Décision du 22 Octobre 2025
PS ctx technique
N° RG 19/04640 – N° Portalis 352J-W-B7D-CPB24
— Sur les dépens
Par application des dispositions de l’article 696 du Code de procédure civile, les dépens seront à la charge de Madame [S] [C] qui succombe à l’instance.
Il convient par ailleurs de rappeler que les frais d’expertise restent à la charge de la [9] [Localité 14] pour le compte de la [5] ([7]) par application des dispositions de l’article L.142-11 du Code de la sécurité sociale, dans les conditions du protocole du 23 novembre 2020.
PAR CES MOTIFS,
Le tribunal, après en avoir délibéré conformément à la loi, statuant publiquement, par jugement réputé contradictoire, rendu en premier ressort, par mise à disposition au greffe,
DÉCLARE recevable mais mal-fondé le recours exercé par Madame [S] [C] à l’encontre de la décision de la [Adresse 10] ([11]) de l’Essonne du 19 juin 2018 fixant entre 50% et 79% le taux d’incapacité de Madame [S] [C], sans qu’une restriction substantielle et durable d’accès à l’emploi.

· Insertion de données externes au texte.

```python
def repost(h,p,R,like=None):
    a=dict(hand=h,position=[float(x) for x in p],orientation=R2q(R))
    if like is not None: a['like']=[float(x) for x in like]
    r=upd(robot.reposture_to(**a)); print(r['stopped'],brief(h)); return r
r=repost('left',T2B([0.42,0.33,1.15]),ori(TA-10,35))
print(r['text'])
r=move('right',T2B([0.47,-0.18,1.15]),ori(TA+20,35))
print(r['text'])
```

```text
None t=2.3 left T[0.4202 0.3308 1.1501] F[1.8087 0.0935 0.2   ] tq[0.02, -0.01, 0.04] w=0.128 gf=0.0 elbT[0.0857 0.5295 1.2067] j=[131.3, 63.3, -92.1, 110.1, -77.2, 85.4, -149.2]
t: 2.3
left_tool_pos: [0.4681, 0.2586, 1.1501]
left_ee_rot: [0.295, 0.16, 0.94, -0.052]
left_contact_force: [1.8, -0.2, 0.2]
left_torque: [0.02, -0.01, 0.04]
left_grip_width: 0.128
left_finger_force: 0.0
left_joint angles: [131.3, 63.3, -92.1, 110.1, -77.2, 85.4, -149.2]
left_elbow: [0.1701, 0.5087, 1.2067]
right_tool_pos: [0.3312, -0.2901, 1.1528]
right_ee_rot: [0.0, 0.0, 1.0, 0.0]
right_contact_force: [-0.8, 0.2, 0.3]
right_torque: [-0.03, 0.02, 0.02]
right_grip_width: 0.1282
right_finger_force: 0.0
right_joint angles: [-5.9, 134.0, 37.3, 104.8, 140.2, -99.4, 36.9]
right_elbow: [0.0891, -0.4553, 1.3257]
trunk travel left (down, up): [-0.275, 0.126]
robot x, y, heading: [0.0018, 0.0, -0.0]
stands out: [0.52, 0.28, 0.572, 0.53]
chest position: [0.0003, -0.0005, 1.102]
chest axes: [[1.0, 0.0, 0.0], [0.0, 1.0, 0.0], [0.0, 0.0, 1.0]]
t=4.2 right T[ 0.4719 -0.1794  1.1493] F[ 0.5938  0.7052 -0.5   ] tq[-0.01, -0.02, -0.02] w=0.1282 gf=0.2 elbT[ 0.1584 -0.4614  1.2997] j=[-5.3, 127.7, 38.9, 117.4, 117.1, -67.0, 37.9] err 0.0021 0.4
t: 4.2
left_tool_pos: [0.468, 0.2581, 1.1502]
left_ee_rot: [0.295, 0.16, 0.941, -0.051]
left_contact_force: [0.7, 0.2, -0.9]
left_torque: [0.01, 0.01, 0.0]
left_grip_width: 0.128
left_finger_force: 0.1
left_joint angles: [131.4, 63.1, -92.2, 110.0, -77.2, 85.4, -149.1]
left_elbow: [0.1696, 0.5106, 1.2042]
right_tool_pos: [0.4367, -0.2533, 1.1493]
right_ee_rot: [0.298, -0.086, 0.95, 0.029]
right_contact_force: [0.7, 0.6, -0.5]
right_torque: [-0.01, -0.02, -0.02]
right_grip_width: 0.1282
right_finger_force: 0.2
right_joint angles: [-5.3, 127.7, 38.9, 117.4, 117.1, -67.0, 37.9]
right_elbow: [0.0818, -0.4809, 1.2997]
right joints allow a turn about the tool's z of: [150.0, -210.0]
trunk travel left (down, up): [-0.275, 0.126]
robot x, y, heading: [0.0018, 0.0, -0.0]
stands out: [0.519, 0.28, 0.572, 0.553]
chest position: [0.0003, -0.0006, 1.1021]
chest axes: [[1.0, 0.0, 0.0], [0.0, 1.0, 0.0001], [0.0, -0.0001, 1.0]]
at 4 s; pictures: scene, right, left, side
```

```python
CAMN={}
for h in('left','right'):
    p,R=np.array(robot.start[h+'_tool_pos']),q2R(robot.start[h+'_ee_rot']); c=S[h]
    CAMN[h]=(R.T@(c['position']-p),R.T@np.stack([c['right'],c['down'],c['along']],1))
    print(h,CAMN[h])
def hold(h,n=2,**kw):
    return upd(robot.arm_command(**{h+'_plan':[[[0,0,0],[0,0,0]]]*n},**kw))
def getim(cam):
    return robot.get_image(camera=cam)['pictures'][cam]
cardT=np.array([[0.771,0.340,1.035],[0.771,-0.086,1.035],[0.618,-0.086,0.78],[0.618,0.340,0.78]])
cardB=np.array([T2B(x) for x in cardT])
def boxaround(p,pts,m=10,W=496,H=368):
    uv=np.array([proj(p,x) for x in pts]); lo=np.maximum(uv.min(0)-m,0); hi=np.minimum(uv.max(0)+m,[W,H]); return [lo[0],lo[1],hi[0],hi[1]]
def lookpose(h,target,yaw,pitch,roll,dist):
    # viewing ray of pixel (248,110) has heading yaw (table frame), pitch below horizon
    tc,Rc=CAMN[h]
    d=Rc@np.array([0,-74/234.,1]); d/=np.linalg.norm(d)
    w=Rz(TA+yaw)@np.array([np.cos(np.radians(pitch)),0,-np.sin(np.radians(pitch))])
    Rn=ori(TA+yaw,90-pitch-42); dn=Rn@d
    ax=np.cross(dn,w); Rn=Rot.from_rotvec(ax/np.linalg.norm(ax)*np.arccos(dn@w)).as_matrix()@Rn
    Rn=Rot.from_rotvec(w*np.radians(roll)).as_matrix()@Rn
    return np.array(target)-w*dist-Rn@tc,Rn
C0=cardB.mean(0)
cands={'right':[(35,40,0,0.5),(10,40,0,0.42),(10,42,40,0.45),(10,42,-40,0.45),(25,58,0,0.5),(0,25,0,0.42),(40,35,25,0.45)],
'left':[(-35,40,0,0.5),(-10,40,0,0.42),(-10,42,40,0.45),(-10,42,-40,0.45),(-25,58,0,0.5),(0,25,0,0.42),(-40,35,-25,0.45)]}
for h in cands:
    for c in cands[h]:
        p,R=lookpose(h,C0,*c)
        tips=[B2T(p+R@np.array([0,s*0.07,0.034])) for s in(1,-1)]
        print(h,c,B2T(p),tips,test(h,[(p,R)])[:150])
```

DIT que Madame [S] [C] ne réunit pas les conditions ni pour l’attribution de l’AAH ni du complément de ressources,
DIT Madame [S] [C] supportera la charge des dépens,
RAPPELLE que, par application des dispositions de l’article L.142-11 du Code de la sécurité sociale, les frais d’expertise restent à la charge de la [9] [Localité 14] pour le compte de la [5] ([7]), dans les conditions du protocole du 23 novembre 2020.
Fait et jugé à [Localité 14] le 22 Octobre 2025
Le Greffier Le Président
N° RG 19/04640 – N° Portalis 352J-W-B7D-CPB24
EXPÉDITION exécutoire dans l’affaire :
Demandeur : Mme [S] [C]
Défendeur : [12]
EN CONSÉQUENCE, LA RÉPUBLIQUE FRANÇAISE mande et ordonne :
A tous les huissiers de justice, sur ce requis, de mettre ladite décision à exécution,
Aux procureurs généraux et aux procureurs de la République près les tribunaux judiciaire d’y tenir la main,
A tous commandants et officiers de la force publique de prêter main forte lorsqu’ils en seront légalement requis.
En foi de quoi la présente a été signée et délivrée par nous, Directeur de greffe soussigné au greffe du Tribunal judiciaire de Paris.